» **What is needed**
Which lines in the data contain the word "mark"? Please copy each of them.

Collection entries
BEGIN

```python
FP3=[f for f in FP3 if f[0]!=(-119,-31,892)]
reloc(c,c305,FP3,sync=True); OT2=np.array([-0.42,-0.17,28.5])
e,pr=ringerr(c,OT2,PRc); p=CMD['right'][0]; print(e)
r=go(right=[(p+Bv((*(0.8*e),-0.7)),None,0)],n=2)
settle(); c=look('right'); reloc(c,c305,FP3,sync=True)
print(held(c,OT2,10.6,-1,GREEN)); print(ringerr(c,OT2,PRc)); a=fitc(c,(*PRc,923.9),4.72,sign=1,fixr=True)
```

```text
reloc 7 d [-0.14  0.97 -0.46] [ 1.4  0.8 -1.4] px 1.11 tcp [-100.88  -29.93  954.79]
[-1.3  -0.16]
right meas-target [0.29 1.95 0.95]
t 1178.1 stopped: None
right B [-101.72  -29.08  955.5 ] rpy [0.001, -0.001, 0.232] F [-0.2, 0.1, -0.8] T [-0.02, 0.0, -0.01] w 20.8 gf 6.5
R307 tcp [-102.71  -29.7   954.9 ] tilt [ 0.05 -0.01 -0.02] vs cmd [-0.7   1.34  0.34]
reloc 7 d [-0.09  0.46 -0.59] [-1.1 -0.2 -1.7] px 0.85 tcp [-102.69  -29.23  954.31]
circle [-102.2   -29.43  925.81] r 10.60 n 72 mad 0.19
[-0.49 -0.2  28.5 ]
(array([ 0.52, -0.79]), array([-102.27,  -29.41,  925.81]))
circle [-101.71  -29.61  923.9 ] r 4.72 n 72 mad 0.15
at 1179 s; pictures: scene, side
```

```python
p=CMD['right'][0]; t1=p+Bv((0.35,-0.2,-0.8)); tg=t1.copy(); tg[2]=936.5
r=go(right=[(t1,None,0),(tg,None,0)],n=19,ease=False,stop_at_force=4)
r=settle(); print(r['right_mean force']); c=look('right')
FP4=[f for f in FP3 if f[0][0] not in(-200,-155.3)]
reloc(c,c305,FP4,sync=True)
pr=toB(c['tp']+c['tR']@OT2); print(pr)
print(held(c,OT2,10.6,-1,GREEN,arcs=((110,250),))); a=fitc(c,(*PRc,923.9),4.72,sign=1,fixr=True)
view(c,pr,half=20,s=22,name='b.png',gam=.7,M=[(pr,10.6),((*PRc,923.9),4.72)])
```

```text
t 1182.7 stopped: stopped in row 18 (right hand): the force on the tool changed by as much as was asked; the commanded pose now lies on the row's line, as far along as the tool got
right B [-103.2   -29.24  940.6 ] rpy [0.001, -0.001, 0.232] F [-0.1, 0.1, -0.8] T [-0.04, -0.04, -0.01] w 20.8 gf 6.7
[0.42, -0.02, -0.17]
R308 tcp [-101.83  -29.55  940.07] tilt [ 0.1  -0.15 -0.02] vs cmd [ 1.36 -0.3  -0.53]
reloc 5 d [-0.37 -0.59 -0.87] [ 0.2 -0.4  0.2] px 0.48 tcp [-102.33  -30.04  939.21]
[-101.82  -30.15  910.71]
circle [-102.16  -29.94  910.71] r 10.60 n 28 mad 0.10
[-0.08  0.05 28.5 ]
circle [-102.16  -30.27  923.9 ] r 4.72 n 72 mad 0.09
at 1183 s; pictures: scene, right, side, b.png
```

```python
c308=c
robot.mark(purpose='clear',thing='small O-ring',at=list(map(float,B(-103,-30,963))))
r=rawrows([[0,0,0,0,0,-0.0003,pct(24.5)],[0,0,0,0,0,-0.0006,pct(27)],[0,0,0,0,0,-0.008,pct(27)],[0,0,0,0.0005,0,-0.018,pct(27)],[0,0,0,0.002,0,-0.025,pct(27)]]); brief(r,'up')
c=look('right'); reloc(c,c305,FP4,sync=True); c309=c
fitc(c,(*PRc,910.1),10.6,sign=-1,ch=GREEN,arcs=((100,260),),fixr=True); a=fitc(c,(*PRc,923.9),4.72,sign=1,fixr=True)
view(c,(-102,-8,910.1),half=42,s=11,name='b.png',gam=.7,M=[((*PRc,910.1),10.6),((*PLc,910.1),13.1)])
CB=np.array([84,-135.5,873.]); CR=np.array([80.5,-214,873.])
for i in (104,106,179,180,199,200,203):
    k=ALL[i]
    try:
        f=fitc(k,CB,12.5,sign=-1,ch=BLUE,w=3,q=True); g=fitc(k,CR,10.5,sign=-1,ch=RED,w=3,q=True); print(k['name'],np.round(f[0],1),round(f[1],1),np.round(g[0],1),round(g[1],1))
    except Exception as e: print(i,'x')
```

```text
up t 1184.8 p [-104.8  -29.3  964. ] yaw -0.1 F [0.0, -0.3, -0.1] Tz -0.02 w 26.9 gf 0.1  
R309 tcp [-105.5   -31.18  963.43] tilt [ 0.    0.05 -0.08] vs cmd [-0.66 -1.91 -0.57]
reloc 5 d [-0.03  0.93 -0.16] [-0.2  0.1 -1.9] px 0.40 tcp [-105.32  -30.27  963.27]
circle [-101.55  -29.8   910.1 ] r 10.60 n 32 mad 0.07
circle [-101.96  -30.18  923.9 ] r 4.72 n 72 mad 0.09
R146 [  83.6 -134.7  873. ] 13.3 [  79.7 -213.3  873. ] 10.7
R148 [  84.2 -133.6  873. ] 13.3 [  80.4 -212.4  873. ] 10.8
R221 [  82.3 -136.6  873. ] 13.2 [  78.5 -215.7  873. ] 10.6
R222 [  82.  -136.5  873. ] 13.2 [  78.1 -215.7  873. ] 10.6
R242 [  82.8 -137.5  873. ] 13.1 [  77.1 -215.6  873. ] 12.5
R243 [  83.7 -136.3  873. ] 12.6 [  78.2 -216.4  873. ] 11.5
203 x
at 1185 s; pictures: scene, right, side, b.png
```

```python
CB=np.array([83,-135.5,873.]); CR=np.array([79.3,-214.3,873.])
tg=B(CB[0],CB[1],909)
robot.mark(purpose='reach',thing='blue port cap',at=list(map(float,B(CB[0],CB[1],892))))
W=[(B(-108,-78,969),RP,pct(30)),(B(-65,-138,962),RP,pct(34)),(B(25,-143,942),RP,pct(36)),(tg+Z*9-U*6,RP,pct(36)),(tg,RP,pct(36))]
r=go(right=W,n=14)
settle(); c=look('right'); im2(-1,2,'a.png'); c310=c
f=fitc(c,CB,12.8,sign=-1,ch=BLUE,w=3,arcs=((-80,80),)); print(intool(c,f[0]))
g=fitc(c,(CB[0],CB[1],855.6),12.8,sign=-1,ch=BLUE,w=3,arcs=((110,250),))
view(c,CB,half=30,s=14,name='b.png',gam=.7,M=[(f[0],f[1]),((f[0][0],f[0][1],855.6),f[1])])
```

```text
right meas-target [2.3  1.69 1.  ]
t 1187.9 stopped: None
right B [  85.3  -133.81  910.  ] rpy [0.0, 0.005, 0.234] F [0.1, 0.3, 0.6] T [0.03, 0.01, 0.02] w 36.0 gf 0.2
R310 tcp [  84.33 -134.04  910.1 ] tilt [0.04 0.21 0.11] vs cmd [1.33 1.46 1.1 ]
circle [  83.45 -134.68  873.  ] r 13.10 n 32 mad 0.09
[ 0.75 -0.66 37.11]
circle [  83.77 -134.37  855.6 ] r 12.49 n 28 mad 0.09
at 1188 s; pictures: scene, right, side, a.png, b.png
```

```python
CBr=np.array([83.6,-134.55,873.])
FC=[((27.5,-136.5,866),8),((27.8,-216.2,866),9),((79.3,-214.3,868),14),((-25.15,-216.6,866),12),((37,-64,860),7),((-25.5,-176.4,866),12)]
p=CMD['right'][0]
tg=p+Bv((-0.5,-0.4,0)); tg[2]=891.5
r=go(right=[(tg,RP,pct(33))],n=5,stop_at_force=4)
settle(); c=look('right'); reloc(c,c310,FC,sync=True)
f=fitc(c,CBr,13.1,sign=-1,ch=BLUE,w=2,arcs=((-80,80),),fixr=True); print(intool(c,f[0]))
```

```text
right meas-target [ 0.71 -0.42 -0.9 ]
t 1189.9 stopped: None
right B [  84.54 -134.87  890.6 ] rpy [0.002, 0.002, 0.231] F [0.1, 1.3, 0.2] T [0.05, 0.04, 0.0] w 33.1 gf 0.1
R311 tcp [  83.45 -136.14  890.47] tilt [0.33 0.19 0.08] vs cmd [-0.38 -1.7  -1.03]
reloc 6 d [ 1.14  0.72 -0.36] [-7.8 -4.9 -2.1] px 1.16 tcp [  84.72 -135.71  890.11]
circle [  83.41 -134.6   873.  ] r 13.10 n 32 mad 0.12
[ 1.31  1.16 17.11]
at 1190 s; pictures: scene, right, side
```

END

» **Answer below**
robot.mark(purpose='clear',thing='small O-ring',at=list(map(float,B(-103,-30,963))))
robot.mark(purpose='reach',thing='blue port cap',at=list(map(float,B(CB[0],CB[1],892))))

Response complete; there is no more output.